Goldman economists pointed out that non-energy trade between the world and Gulf countries accounts for only about 1% of global trade, which limits the risk of conflict spreading through supply chains to the global economy.
They wrote, “In comparison, the disruption of trade activities in East Asia after the pandemic affected over 20% of global trade, meaning the impact of the Iran war on supply chains will be much smaller than that post-pandemic wave.”
Even in industries where Gulf countries are dominant exporters—such as certain chemicals and metals—the overall share of these products in the global economy remains small.
More importantly, these inputs are generally not considered “critical bottlenecks” for global manufacturing. For example, sulfur, nitrogen, and ammonia are widely used in fertilizer production to boost agricultural productivity, but they are not absolutely irreplaceable key inputs. If supplies tighten, these products can be rationed or substituted.
Helium was initially seen as a potential risk because it is difficult to replace and is widely used in MRI machines, semiconductor manufacturing, and aerospace systems.
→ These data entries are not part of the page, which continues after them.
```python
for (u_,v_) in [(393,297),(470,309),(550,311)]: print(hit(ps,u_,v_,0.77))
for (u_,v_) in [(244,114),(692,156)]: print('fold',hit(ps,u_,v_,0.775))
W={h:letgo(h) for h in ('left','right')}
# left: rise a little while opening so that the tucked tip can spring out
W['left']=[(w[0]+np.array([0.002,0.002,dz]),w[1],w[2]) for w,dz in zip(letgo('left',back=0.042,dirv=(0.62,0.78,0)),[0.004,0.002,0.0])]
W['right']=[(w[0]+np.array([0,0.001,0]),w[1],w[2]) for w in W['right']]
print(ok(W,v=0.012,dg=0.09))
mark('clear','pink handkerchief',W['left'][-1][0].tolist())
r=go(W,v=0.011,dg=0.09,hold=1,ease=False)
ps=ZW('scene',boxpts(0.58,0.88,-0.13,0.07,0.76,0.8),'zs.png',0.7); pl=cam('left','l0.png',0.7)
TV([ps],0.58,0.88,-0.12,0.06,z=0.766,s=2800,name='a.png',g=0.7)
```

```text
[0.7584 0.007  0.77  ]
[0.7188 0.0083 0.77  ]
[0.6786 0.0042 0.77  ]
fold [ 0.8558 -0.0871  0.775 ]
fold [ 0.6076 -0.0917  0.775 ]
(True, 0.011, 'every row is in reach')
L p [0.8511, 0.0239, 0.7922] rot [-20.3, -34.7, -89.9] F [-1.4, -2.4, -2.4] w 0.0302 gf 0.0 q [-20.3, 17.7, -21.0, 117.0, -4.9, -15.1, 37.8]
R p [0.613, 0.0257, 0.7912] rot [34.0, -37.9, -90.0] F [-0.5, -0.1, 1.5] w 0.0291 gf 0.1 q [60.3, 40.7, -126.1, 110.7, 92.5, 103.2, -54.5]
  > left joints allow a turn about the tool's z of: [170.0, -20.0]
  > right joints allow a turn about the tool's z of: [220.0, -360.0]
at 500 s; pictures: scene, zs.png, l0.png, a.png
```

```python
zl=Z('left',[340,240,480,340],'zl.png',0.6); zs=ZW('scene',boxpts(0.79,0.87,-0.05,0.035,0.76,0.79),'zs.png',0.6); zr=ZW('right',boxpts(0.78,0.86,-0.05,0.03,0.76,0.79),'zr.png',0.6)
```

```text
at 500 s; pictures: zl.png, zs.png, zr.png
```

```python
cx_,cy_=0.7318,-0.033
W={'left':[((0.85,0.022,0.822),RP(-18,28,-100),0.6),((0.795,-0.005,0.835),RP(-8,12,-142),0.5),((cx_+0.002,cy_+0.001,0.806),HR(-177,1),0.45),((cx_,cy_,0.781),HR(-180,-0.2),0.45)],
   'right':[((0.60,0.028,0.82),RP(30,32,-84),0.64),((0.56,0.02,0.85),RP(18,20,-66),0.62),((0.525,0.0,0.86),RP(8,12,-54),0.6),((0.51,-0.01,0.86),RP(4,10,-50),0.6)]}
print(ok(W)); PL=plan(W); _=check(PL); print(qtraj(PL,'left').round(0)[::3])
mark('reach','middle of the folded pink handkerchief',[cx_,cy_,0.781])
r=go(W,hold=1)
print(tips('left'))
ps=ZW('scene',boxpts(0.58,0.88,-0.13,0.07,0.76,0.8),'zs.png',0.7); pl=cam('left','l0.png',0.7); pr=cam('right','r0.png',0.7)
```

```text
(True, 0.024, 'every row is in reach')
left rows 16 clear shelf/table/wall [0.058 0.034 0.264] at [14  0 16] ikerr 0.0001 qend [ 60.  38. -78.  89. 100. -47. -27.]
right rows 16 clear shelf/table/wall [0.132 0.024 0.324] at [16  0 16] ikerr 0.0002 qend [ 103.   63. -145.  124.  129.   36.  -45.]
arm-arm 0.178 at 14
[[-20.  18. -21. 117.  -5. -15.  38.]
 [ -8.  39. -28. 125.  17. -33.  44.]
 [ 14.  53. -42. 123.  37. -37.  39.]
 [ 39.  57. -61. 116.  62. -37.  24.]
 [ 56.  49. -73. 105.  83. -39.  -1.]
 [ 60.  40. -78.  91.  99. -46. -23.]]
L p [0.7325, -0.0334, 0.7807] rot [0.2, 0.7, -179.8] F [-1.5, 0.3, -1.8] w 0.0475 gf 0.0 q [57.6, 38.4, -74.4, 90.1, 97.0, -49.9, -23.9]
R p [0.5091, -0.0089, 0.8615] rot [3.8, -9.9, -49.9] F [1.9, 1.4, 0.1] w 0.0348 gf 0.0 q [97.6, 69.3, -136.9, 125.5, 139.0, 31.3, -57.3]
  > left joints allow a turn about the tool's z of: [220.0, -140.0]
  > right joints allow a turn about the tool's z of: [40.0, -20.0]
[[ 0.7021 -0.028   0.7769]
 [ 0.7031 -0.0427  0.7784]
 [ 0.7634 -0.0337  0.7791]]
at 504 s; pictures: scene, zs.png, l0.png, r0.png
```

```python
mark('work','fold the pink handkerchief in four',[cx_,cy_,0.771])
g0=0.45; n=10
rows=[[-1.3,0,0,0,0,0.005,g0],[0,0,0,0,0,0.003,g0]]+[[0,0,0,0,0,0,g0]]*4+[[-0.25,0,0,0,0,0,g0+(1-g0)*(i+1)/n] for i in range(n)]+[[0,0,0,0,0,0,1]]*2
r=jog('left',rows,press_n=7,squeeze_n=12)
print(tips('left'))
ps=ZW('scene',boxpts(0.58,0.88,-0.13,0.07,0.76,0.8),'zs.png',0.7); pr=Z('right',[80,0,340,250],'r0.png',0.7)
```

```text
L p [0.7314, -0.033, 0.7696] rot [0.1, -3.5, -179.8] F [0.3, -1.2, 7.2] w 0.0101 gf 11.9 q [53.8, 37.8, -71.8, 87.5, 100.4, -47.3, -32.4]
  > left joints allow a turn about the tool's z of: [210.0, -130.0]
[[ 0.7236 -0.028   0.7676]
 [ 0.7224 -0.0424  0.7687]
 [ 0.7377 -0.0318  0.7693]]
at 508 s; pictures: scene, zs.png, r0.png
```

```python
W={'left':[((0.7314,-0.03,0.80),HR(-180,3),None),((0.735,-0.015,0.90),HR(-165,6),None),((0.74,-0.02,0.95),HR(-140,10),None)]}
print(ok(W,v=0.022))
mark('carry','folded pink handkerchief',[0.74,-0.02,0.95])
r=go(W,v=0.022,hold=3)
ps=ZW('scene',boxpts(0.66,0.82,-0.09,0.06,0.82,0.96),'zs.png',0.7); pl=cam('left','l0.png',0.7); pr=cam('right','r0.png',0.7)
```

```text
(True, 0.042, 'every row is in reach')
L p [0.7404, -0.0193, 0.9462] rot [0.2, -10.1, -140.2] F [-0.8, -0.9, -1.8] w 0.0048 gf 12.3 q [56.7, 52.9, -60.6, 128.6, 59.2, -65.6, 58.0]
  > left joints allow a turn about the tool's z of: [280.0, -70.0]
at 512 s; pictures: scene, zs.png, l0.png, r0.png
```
However, Goldman economists stated that long-term supply contracts and existing inventories will help buffer potential supply disruptions.
They believe that the products most likely to be affected in the industrial sector might be methanol. Methanol is a chemical used to produce acetic acid, which is an important raw material for manufacturing adhesives, solvents, and paints. Iran accounts for nearly one-fifth of global methanol production capacity; if this supply disappears, it could trigger chain reactions in downstream markets.
Overall, global trade flows remain largely normal. Goldman economists noted that shipping data shows that since the outbreak of war, freight rates for non-oil tankers have actually slightly declined. Meanwhile, the increase in air freight costs has had a very limited impact on global inflation, expected to add less than 0.05 percentage points.